In his 1960 novel, The Moviegoer, Walker Percy allows his soul-searching narrator to scribble the following proposal to himself: “Explore connection between romanticism and scientific objectivity. Does a scientifically minded person become a romantic because he is a left-over from his own science?” 1 The present essay is, in part, a response to Percy’s query. It is an examination of the privileged yet precarious position of the self within the empirical sciences of the romantic era in Germany. The ideology of romantic science insisted upon the mutual implication of self-knowledge and knowledge of nature. As the geologist Henrich Steffens succinctly put it: “Do you want to know nature? Turn your glance inwards and you will be granted the privilege of beholding nature’s stages of development in the stages of your spiritual education. Do you want to know yourself? Seek in nature: her works are those of the self-same spirit.” 2 Assertions of a perfect fit between an external natural environment and an internal self had become increasingly common by the end of the eighteenth century. 3 Comforting as Steffens’ words may have been, such formulations consistently obscured at least two difficulties to which his contemporaries were far from blind. On the one hand, by portraying nature as a living creature whose visible history corresponds to the life-history of an individual, this ideology conflated knowledge of the body and knowledge of the self. On the other, it tended to exclude an essential third term: the communities within which self-knowledge and knowledge of nature each sought their place. The claim that knowledge of nature led directly to [End Page 453] knowledge of the self, and vice versa, must be read in the face of an awareness that the two held radically different status within the contemporary scientific community and within a communally shared body of knowledge.

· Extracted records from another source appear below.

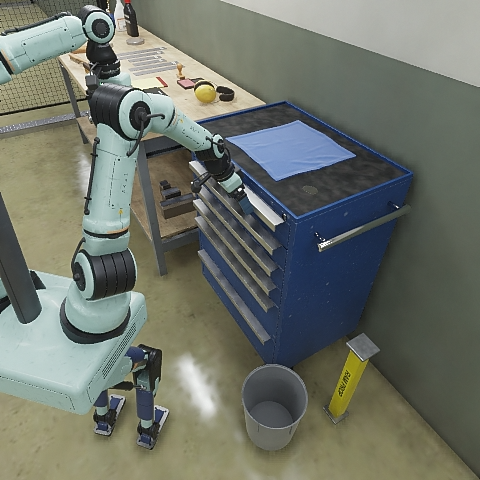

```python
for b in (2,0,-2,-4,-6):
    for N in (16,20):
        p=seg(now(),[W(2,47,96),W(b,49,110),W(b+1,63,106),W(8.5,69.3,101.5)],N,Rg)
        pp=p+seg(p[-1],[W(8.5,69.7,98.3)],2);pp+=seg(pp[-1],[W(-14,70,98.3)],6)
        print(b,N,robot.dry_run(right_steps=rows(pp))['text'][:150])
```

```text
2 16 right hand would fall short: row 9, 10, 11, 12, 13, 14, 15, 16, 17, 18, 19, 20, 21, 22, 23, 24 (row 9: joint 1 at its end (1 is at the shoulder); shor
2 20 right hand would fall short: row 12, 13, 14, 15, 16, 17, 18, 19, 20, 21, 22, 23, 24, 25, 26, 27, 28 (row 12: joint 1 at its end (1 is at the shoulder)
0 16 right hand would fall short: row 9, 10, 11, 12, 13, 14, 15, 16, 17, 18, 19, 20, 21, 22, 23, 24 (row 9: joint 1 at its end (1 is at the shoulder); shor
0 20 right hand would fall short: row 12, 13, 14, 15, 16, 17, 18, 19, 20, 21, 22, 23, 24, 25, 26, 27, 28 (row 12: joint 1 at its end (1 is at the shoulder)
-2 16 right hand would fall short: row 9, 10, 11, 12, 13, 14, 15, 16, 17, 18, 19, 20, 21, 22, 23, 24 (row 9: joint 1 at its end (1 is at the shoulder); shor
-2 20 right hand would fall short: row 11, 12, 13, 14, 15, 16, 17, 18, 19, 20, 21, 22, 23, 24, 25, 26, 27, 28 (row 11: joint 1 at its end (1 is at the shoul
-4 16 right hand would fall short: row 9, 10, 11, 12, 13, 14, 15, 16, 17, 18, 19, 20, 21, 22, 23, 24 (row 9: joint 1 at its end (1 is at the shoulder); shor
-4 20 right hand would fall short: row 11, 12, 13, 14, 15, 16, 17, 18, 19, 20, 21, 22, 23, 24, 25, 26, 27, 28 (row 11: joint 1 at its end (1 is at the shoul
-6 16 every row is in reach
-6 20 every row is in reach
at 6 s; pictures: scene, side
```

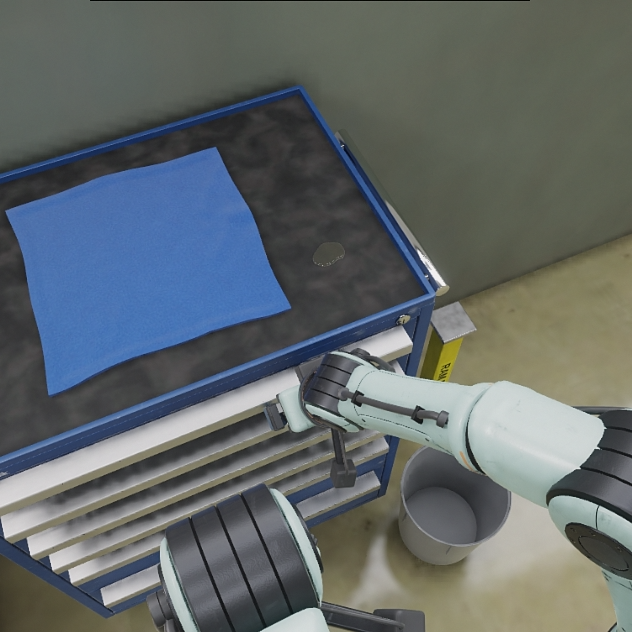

This essay is thus embedded at once in a history of modern subjectivity and in an analysis of how concerns about personal knowledge came to define the parameters of a distinctively scientific public sphere. 4 To put it another way, I am asking why, at this critical moment in the “structural transformation of the public sphere,” the self became an issue within science—and how, within a discourse ostensibly devoted to nature, attention to the self of the scientist helped shape a new conception of individuality. 5 I want to begin to unpack the romantic ideology of self-knowledge first by considering the peculiarities of locating the self within the body of the experimenter, a body conceived at once as a laboratory instrument, a metaphor for nature, and a sign of the experimenter’s individual identity. Historicizing the relationship between the self and the body of the natural philosopher also requires scrutiny of the tensions between solitude and community at the turn of the last century. 6 Those who experimented on their own bodies did so at great personal expense and often under intensely private conditions. Their withdrawal into an internal world may appear to have been an attempt to escape from the political and intellectual turmoil that accompanied the Napoleonic Wars and the demands of an emergent public sphere, but these retreats also presupposed an eventual return to a historically specific community whose reservations about personal knowledge were well known and often ambivalently shared by those who fled. 7 It is thus essential that our study of self-knowledge attend to the difficulties anticipated and encountered in trying to convey knowledge rooted in a particular body to a scientific community that was, for ideological reasons of its own, coming increasingly to esteem general over particular truths.

My focus here will be on the work of Johann Wilhelm Ritter (1776–1810), the leading experimentalist and most dogged self-investigator of the romantic era. 8 Both his commitment to the ideology that bound self-knowledge to knowledge of nature and his occasional insights into the difficulties inherent in maintaining this commitment make him an exemplary figure. To comprehend Ritter’s use of his own body as an instrument, a source of knowledge, and an...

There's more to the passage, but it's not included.